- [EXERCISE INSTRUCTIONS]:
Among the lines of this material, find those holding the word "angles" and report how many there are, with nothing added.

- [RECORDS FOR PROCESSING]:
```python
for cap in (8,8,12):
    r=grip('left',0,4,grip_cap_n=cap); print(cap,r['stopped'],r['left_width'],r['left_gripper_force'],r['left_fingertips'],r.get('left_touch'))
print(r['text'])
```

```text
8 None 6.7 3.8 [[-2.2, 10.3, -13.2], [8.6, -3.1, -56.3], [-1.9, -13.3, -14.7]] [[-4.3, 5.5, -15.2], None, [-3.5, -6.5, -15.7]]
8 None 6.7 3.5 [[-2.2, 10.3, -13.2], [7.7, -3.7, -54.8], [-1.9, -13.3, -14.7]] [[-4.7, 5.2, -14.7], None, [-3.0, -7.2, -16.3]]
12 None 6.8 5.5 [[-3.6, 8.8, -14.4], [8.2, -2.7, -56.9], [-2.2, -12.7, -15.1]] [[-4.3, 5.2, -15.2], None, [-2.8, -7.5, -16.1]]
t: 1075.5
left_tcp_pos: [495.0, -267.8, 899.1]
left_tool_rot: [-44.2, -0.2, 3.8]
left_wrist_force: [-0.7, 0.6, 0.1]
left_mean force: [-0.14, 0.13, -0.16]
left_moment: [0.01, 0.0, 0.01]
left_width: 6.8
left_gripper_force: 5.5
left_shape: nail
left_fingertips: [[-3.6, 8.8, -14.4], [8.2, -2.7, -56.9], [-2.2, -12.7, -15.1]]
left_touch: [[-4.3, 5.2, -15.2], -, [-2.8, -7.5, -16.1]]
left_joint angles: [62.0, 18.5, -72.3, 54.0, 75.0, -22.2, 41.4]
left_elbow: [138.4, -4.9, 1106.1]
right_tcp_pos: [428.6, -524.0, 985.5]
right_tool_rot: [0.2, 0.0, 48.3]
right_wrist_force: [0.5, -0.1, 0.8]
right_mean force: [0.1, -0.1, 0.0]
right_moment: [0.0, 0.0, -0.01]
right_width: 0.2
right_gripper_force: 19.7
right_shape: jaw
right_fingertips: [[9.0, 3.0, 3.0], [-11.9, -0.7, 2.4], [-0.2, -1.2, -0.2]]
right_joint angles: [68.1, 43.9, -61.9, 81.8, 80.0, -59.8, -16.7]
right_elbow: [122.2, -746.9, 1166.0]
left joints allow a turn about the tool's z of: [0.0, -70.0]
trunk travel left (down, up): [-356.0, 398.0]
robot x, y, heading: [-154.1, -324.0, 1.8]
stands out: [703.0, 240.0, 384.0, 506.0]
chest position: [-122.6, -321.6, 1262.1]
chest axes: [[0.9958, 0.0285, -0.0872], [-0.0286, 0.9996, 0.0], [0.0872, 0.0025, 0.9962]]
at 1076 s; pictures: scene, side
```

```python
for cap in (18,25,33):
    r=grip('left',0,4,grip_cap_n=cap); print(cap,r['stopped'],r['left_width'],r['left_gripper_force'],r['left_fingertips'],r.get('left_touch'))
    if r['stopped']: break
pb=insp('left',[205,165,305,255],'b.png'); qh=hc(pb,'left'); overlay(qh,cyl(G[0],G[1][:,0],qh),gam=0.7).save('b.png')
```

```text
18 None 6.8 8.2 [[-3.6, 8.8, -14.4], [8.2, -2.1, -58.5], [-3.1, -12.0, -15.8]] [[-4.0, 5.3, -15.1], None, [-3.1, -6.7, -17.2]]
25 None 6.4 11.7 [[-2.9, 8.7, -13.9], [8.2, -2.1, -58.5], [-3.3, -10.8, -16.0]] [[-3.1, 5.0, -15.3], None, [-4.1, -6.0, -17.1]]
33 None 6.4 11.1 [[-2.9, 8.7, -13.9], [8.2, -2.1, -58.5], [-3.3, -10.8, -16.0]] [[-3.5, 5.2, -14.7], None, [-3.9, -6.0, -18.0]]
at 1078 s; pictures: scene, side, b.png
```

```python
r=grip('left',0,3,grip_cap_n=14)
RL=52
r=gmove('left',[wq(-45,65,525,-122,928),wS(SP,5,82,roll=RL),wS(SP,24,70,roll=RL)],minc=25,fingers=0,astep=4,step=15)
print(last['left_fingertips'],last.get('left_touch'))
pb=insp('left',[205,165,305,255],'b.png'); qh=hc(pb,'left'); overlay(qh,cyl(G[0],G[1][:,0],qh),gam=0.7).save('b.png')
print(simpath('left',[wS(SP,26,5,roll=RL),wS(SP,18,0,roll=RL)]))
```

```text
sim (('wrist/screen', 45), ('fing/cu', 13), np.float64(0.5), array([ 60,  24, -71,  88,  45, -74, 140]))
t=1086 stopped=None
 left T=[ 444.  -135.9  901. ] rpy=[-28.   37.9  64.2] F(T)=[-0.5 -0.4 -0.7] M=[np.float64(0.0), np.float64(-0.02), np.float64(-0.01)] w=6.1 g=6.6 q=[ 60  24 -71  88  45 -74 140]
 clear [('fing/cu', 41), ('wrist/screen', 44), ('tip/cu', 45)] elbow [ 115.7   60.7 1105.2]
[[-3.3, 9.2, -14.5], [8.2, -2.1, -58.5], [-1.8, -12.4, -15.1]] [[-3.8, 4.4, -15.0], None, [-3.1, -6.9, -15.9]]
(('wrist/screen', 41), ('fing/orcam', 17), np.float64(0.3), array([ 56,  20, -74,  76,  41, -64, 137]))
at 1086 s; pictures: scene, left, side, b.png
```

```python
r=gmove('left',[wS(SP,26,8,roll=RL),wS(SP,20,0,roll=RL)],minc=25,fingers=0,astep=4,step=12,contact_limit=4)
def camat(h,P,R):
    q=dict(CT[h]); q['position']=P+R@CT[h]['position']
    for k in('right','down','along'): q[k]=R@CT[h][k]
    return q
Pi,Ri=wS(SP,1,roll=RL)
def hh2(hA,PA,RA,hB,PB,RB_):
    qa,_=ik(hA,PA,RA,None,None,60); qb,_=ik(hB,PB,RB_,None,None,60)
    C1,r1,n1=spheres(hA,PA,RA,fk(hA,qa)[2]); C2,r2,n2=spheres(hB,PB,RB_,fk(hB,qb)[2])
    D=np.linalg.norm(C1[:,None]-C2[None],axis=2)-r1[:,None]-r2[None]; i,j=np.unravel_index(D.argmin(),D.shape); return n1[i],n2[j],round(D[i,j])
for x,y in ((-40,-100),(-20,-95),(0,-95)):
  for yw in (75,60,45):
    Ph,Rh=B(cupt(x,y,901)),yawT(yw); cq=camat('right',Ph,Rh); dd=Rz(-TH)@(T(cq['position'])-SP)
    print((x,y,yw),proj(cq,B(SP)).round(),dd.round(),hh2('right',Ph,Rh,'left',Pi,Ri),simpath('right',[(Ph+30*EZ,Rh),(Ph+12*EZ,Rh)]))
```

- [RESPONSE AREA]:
2